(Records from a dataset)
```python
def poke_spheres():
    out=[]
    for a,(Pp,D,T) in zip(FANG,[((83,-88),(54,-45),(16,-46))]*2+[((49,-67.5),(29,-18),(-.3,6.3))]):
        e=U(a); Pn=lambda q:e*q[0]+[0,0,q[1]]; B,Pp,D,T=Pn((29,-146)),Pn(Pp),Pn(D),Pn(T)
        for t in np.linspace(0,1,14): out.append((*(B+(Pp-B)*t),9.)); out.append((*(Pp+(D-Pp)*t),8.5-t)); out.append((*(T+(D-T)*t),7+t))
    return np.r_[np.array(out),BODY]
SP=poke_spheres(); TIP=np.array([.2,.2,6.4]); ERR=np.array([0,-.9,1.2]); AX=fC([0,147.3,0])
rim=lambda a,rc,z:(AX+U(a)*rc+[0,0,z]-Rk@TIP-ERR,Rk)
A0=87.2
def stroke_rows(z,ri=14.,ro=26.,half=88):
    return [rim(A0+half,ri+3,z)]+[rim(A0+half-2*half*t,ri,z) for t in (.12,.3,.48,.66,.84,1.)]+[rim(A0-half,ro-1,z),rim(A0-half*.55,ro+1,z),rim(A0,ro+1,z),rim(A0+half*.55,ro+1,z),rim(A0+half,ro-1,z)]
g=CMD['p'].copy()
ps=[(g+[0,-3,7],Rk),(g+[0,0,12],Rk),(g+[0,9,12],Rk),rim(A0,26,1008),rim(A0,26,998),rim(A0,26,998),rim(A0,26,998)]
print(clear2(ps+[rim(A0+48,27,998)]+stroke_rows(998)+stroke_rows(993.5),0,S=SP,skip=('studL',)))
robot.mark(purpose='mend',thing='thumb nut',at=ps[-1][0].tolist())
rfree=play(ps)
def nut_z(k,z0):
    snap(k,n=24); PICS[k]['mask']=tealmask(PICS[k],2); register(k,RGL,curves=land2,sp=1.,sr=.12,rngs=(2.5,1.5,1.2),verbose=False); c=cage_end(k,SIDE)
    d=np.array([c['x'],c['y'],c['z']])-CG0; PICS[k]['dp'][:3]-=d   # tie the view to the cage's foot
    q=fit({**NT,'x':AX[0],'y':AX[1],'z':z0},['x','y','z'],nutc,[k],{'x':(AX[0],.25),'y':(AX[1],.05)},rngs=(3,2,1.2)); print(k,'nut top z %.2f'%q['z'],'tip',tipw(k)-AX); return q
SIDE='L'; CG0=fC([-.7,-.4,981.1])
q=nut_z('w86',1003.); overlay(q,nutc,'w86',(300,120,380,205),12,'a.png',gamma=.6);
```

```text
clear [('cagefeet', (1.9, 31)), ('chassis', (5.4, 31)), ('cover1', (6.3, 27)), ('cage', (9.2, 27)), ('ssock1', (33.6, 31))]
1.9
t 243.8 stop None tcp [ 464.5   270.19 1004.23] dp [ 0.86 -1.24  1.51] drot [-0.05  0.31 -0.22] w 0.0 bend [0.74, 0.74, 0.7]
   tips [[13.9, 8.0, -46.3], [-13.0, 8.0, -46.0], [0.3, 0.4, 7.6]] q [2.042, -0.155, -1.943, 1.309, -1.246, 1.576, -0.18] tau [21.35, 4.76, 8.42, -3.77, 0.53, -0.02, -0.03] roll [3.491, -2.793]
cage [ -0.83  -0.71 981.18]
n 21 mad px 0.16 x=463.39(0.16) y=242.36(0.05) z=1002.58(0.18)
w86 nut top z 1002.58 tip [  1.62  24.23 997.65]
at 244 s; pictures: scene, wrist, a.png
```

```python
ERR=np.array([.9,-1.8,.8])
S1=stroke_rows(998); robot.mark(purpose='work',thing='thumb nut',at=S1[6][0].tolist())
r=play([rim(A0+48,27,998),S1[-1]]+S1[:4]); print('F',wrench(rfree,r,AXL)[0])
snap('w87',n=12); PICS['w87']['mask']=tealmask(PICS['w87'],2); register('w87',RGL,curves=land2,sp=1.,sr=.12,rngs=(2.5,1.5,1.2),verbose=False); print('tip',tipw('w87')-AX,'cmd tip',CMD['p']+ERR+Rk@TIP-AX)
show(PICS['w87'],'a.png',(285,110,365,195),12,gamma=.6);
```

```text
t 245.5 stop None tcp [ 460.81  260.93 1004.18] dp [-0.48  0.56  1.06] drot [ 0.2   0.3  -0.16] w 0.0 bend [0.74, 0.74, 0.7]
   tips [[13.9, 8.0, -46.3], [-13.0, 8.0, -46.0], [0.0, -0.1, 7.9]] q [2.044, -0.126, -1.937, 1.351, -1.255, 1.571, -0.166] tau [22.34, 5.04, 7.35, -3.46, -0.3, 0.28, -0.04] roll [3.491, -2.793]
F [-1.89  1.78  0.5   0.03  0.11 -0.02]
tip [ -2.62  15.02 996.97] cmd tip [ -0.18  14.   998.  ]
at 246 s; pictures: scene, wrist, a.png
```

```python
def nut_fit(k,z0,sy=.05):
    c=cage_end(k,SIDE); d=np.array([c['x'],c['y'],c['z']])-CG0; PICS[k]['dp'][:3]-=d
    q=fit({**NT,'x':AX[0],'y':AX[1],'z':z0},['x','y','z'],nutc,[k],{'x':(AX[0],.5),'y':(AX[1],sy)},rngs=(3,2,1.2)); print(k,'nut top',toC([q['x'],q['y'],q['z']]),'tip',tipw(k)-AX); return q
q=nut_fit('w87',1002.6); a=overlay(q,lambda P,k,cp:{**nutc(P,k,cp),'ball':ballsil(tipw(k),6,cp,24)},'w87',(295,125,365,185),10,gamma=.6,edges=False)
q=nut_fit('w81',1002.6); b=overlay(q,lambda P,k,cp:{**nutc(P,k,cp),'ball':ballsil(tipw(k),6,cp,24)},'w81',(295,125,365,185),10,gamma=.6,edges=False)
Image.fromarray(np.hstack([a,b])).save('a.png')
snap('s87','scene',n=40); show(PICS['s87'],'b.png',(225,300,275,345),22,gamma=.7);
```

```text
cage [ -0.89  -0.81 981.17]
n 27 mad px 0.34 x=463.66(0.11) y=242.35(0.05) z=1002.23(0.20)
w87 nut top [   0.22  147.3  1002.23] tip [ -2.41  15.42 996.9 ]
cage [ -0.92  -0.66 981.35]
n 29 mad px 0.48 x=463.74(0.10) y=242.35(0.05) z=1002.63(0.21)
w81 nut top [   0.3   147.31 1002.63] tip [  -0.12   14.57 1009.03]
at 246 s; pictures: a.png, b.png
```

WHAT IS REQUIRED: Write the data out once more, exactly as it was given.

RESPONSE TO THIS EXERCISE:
```python
def poke_spheres():
    out=[]
    for a,(Pp,D,T) in zip(FANG,[((83,-88),(54,-45),(16,-46))]*2+[((49,-67.5),(29,-18),(-.3,6.3))]):
        e=U(a); Pn=lambda q:e*q[0]+[0,0,q[1]]; B,Pp,D,T=Pn((29,-146)),Pn(Pp),Pn(D),Pn(T)
        for t in np.linspace(0,1,14): out.append((*(B+(Pp-B)*t),9.)); out.append((*(Pp+(D-Pp)*t),8.5-t)); out.append((*(T+(D-T)*t),7+t))
    return np.r_[np.array(out),BODY]
SP=poke_spheres(); TIP=np.array([.2,.2,6.4]); ERR=np.array([0,-.9,1.2]); AX=fC([0,147.3,0])
rim=lambda a,rc,z:(AX+U(a)*rc+[0,0,z]-Rk@TIP-ERR,Rk)
A0=87.2
def stroke_rows(z,ri=14.,ro=26.,half=88):
    return [rim(A0+half,ri+3,z)]+[rim(A0+half-2*half*t,ri,z) for t in (.12,.3,.48,.66,.84,1.)]+[rim(A0-half,ro-1,z),rim(A0-half*.55,ro+1,z),rim(A0,ro+1,z),rim(A0+half*.55,ro+1,z),rim(A0+half,ro-1,z)]
g=CMD['p'].copy()
ps=[(g+[0,-3,7],Rk),(g+[0,0,12],Rk),(g+[0,9,12],Rk),rim(A0,26,1008),rim(A0,26,998),rim(A0,26,998),rim(A0,26,998)]
print(clear2(ps+[rim(A0+48,27,998)]+stroke_rows(998)+stroke_rows(993.5),0,S=SP,skip=('studL',)))
robot.mark(purpose='mend',thing='thumb nut',at=ps[-1][0].tolist())
rfree=play(ps)
def nut_z(k,z0):
    snap(k,n=24); PICS[k]['mask']=tealmask(PICS[k],2); register(k,RGL,curves=land2,sp=1.,sr=.12,rngs=(2.5,1.5,1.2),verbose=False); c=cage_end(k,SIDE)
    d=np.array([c['x'],c['y'],c['z']])-CG0; PICS[k]['dp'][:3]-=d   # tie the view to the cage's foot
    q=fit({**NT,'x':AX[0],'y':AX[1],'z':z0},['x','y','z'],nutc,[k],{'x':(AX[0],.25),'y':(AX[1],.05)},rngs=(3,2,1.2)); print(k,'nut top z %.2f'%q['z'],'tip',tipw(k)-AX); return q
SIDE='L'; CG0=fC([-.7,-.4,981.1])
q=nut_z('w86',1003.); overlay(q,nutc,'w86',(300,120,380,205),12,'a.png',gamma=.6);
```

```text
clear [('cagefeet', (1.9, 31)), ('chassis', (5.4, 31)), ('cover1', (6.3, 27)), ('cage', (9.2, 27)), ('ssock1', (33.6, 31))]
1.9
t 243.8 stop None tcp [ 464.5   270.19 1004.23] dp [ 0.86 -1.24  1.51] drot [-0.05  0.31 -0.22] w 0.0 bend [0.74, 0.74, 0.7]
   tips [[13.9, 8.0, -46.3], [-13.0, 8.0, -46.0], [0.3, 0.4, 7.6]] q [2.042, -0.155, -1.943, 1.309, -1.246, 1.576, -0.18] tau [21.35, 4.76, 8.42, -3.77, 0.53, -0.02, -0.03] roll [3.491, -2.793]
cage [ -0.83  -0.71 981.18]
n 21 mad px 0.16 x=463.39(0.16) y=242.36(0.05) z=1002.58(0.18)
w86 nut top z 1002.58 tip [  1.62  24.23 997.65]
at 244 s; pictures: scene, wrist, a.png
```

```python
ERR=np.array([.9,-1.8,.8])
S1=stroke_rows(998); robot.mark(purpose='work',thing='thumb nut',at=S1[6][0].tolist())
r=play([rim(A0+48,27,998),S1[-1]]+S1[:4]); print('F',wrench(rfree,r,AXL)[0])
snap('w87',n=12); PICS['w87']['mask']=tealmask(PICS['w87'],2); register('w87',RGL,curves=land2,sp=1.,sr=.12,rngs=(2.5,1.5,1.2),verbose=False); print('tip',tipw('w87')-AX,'cmd tip',CMD['p']+ERR+Rk@TIP-AX)
show(PICS['w87'],'a.png',(285,110,365,195),12,gamma=.6);
```

```text
t 245.5 stop None tcp [ 460.81  260.93 1004.18] dp [-0.48  0.56  1.06] drot [ 0.2   0.3  -0.16] w 0.0 bend [0.74, 0.74, 0.7]
   tips [[13.9, 8.0, -46.3], [-13.0, 8.0, -46.0], [0.0, -0.1, 7.9]] q [2.044, -0.126, -1.937, 1.351, -1.255, 1.571, -0.166] tau [22.34, 5.04, 7.35, -3.46, -0.3, 0.28, -0.04] roll [3.491, -2.793]
F [-1.89  1.78  0.5   0.03  0.11 -0.02]
tip [ -2.62  15.02 996.97] cmd tip [ -0.18  14.   998.  ]
at 246 s; pictures: scene, wrist, a.png
```

```python
def nut_fit(k,z0,sy=.05):
    c=cage_end(k,SIDE); d=np.array([c['x'],c['y'],c['z']])-CG0; PICS[k]['dp'][:3]-=d
    q=fit({**NT,'x':AX[0],'y':AX[1],'z':z0},['x','y','z'],nutc,[k],{'x':(AX[0],.5),'y':(AX[1],sy)},rngs=(3,2,1.2)); print(k,'nut top',toC([q['x'],q['y'],q['z']]),'tip',tipw(k)-AX); return q
q=nut_fit('w87',1002.6); a=overlay(q,lambda P,k,cp:{**nutc(P,k,cp),'ball':ballsil(tipw(k),6,cp,24)},'w87',(295,125,365,185),10,gamma=.6,edges=False)
q=nut_fit('w81',1002.6); b=overlay(q,lambda P,k,cp:{**nutc(P,k,cp),'ball':ballsil(tipw(k),6,cp,24)},'w81',(295,125,365,185),10,gamma=.6,edges=False)
Image.fromarray(np.hstack([a,b])).save('a.png')
snap('s87','scene',n=40); show(PICS['s87'],'b.png',(225,300,275,345),22,gamma=.7);
```

```text
cage [ -0.89  -0.81 981.17]
n 27 mad px 0.34 x=463.66(0.11) y=242.35(0.05) z=1002.23(0.20)
w87 nut top [   0.22  147.3  1002.23] tip [ -2.41  15.42 996.9 ]
cage [ -0.92  -0.66 981.35]
n 29 mad px 0.48 x=463.74(0.10) y=242.35(0.05) z=1002.63(0.21)
w81 nut top [   0.3   147.31 1002.63] tip [  -0.12   14.57 1009.03]
at 246 s; pictures: a.png, b.png
```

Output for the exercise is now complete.